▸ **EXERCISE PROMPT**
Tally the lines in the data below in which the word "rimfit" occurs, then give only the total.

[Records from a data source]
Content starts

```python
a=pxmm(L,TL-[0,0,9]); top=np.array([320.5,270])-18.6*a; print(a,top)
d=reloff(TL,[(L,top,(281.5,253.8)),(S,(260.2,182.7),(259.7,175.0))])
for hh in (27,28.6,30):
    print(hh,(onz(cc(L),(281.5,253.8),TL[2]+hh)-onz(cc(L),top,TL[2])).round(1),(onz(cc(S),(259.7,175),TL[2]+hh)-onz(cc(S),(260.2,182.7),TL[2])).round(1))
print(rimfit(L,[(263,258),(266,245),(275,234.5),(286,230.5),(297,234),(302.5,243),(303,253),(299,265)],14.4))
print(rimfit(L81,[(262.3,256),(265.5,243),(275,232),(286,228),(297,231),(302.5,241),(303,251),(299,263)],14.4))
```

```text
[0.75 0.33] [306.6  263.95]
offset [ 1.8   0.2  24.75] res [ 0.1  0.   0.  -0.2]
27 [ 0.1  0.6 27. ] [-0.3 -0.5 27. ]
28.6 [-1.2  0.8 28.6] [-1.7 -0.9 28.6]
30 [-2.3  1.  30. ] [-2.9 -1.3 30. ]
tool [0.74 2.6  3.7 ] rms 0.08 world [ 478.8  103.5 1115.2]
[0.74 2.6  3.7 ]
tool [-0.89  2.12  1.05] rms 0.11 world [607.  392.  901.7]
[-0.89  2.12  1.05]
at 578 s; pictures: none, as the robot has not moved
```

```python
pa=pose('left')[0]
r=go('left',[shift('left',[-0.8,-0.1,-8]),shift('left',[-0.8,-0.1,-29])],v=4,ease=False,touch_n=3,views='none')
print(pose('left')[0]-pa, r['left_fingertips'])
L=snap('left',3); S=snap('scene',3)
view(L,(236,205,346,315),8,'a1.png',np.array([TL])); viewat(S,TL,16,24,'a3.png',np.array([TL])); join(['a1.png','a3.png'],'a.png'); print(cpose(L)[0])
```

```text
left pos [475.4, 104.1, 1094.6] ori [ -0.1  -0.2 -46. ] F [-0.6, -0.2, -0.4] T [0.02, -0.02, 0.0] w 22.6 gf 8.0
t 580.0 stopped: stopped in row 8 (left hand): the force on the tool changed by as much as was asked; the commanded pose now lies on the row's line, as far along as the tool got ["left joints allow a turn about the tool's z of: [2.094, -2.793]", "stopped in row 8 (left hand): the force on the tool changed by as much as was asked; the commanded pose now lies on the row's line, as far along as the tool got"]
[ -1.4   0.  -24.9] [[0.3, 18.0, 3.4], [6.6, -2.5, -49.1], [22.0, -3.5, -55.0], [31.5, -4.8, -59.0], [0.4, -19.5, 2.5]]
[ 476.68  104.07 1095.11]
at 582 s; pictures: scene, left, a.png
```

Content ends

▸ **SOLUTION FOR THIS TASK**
2